Useful information: human muscle is about $1/3$ efficient, and on Earth's surface, gravitational energy has a slope of about $10~\frac{Joules}{kg\cdot m}$.
\begin{figure}[h]
\centering
\includegraphics[width=\columnwidth]{bar_chart.png}
\caption{An Energy Bar Chart to illustrate the $1/3$ efficient student hiking up a bluff to burn off the morning's donut. The initial state (left) is the hiker at the bottom of the hill, with donut in stomach. The final state (right) is the hiker at the top of the bluff with $2/3$ of the energy removed to the atmosphere by sweat and exhalation of warm air. $1/3$ of the donut's energy is stored in elevation. The system for this diagram includes the earth, the hiker, and the donut. The system does not include the atmosphere around the hiker.
}
\label{bar_chart}
\end{figure}
One way to approach this problem is by using Energy Bar Charts (Brewe, 2011) to illustrate how the energy held in food changes form as it is used. An approximation for this question is shown in figure \ref{bar_chart}.
In this story, the ``system'' is taken to be the earth, food, and hiker. The hiker's body is assumed to be $1/3$ efficient, which means one of the food energy blocks of energy is transformed into gravitational energy (elevation) at the end of the hike.
The other $2$ blocks of energy are transformed into heat and leave the hiker's body, most likely by mechanisms of respiration and sweat evaporation. The purpose of a bar chart like this is to provide a pictorial and mathematical representation of the energy conservation equation given in \ref{eq:bar_chart}.
\bea
\frac{1}{3}\cdot600kcal\cdot\frac{4200J}{1kcal}
&=& 80kg\cdot10\frac{Joules}{kg\cdot m}\cdot height , \label{eq:bar_chart}\\
height &\approx& 1000 m .
\eea
This estimate is again surprising to students. Five trips up the bluff to burn off $\$2$ of saturated fat, sugar, and flour! A nice followup calculation is to imagine a car that can burn a $100kcal$ piece of toast in the engine: from rest, what speed will the toast propel it to? If (again) the engine converts $1/3$ of the energy into motion (kinetic energy), a $1300kg$ Honda Civic will reach a speed of about $15\frac{m}{s}\approx33mph$!

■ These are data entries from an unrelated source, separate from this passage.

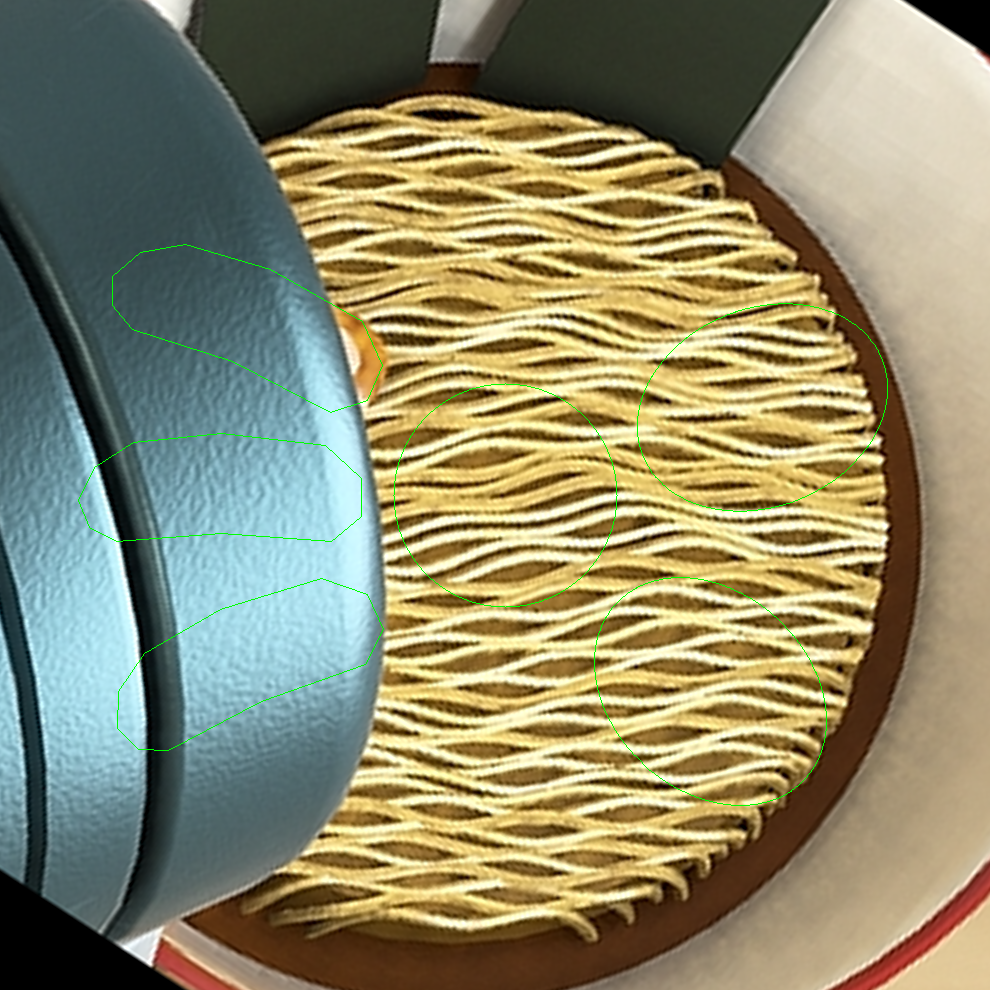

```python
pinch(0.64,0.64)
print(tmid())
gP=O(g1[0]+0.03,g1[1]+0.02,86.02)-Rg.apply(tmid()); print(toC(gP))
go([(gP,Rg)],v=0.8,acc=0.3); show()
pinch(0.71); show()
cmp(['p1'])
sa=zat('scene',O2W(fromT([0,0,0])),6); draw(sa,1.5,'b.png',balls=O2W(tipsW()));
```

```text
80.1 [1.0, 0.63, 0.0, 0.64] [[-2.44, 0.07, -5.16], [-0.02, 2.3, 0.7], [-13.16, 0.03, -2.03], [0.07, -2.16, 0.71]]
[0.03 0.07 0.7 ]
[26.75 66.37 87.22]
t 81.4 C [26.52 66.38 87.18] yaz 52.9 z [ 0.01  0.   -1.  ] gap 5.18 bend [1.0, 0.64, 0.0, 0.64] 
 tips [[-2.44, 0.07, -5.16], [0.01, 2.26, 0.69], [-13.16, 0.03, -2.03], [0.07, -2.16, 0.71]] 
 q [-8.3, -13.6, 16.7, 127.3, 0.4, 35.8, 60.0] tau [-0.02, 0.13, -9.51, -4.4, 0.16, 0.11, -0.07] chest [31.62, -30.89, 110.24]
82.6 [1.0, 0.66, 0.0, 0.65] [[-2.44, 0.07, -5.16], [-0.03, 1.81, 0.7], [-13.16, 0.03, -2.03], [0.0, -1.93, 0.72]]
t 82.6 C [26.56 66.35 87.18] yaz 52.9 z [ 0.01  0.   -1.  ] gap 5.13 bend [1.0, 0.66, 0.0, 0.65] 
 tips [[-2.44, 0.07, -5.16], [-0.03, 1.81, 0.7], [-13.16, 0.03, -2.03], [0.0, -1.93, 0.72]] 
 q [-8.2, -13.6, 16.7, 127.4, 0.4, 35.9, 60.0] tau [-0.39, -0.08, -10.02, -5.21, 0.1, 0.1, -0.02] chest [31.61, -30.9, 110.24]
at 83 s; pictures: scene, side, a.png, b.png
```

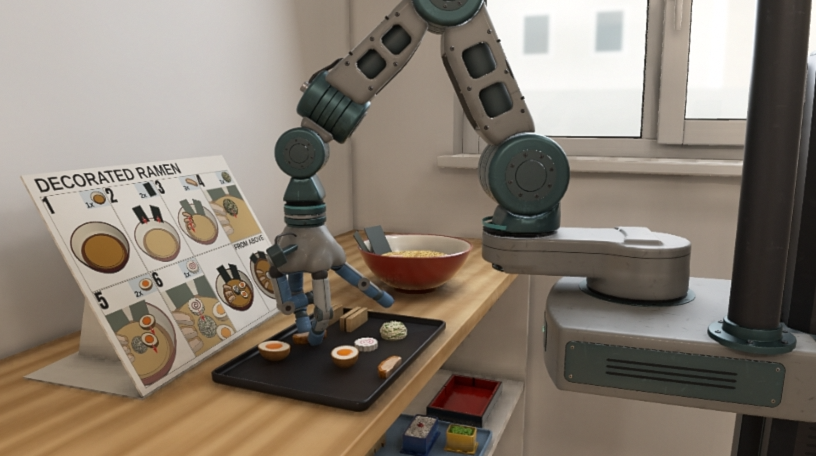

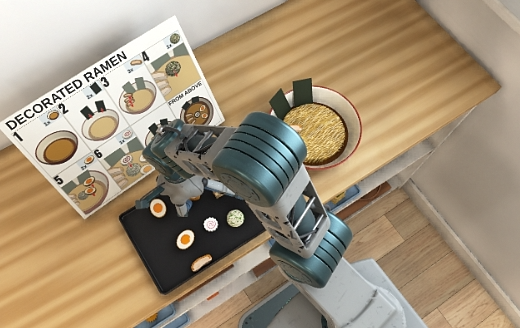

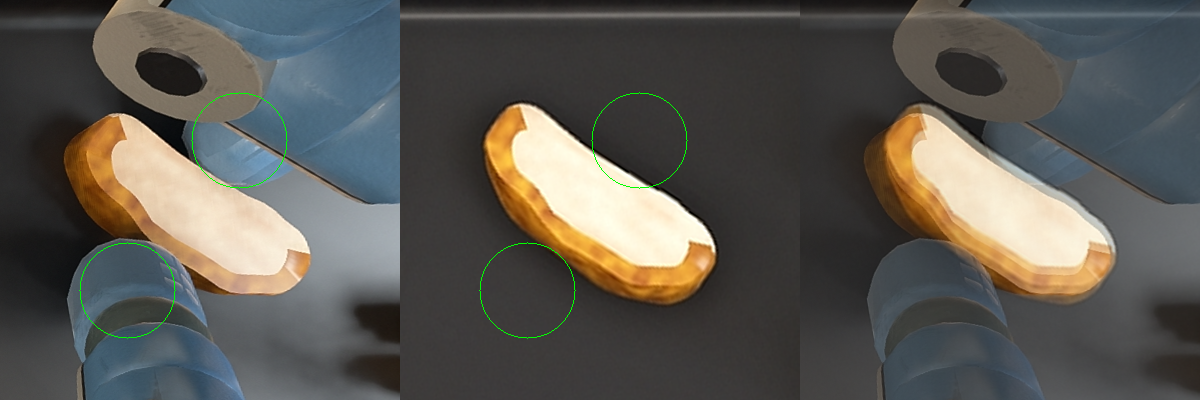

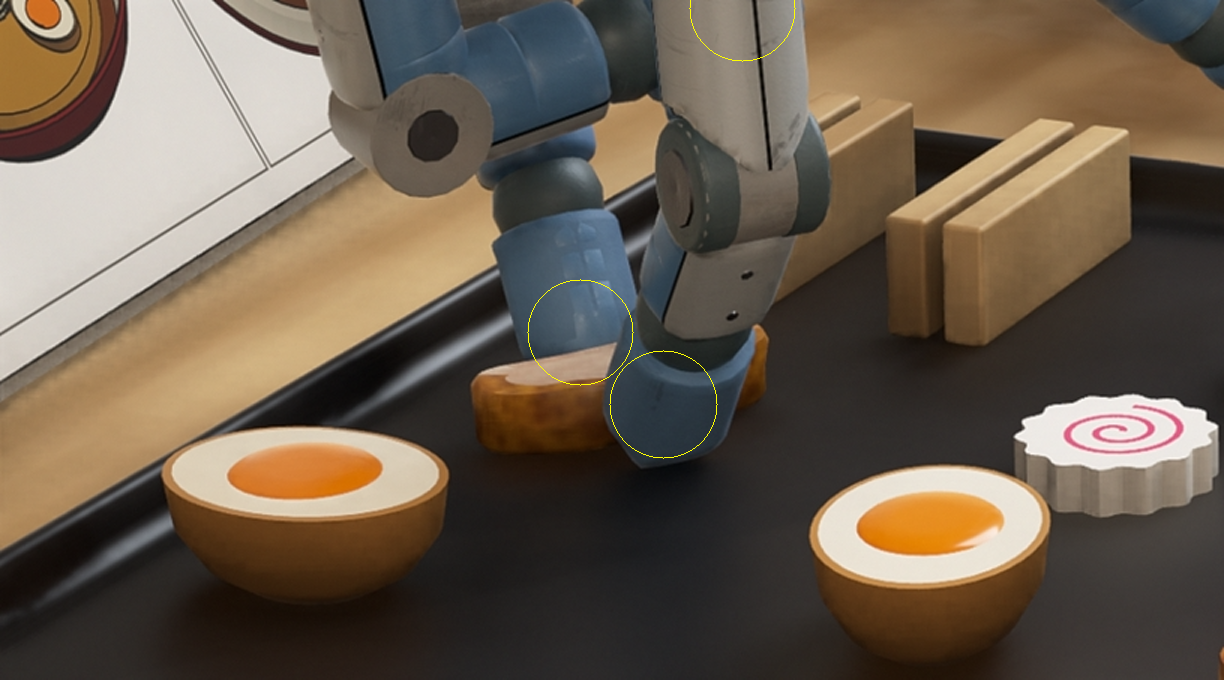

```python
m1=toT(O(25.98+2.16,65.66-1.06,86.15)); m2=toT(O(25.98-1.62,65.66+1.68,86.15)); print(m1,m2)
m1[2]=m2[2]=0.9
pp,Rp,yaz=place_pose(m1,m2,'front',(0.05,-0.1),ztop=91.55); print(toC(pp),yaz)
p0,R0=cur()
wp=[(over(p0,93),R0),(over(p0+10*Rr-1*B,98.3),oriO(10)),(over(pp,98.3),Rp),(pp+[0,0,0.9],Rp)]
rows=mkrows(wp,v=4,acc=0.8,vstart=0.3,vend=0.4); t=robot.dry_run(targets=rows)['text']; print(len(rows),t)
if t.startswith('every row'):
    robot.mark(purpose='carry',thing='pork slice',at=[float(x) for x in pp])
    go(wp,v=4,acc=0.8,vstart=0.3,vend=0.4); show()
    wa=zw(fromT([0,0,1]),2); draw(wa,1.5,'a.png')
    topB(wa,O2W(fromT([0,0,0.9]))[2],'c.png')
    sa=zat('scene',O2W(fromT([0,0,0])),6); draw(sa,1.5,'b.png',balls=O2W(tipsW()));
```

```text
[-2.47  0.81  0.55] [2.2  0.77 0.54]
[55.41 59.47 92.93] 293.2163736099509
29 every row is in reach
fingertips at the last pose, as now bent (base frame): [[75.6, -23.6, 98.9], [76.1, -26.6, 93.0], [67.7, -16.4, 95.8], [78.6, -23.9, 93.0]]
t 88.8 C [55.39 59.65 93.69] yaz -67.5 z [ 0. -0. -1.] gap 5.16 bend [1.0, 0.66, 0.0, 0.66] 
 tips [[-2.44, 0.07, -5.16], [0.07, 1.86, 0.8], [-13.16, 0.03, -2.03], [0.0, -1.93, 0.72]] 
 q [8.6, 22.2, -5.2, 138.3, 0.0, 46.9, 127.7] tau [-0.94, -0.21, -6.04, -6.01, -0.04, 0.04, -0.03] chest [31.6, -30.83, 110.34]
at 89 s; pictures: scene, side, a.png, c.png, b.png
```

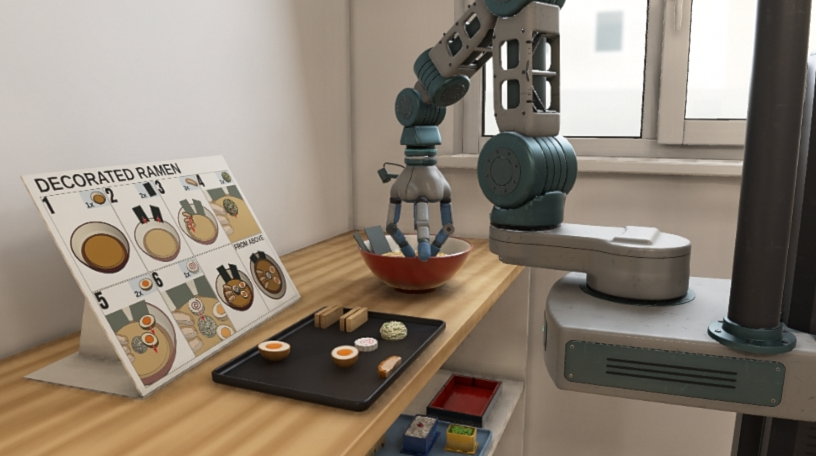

The point of these energy calculations is not to give students an eating disorder. Rather, the numbers show food's amazing power. A single slice of toast will bring a car up to the residential speed limit! A day's food, $3000kcal$, will power you up an $5000m$ mountain peak! The body-work food allows us to do is astonishing, and increases in food production have made modern comforts, unimaginable $150$ years ago, possible to the point of being taken for granted.
%\clearpage
\subsection{Where does food energy come from?}
One feature of the aught's ``homesteading'' culture\footnote{
See for example, the Discover television show, ``Alaska the Last Frontier,'' any issue of ``Mother Earth News,'' or Backyard Chicken feeds on Instagram.
}
is the idea that a person should probably be able to move to the country, eat a lot of peaches, and grow all their own food. Learning that farming labor is \textit{skilled} labor can be brutal and disheartening. Eating $3000kcals$ each day means planting, weeding, harvesting, and storing more than a million kcals each year. (Haspel, 2015)
Where will those Calories come from? Is your backyard enough to homestead in the suburbs?(Madigan, 2009)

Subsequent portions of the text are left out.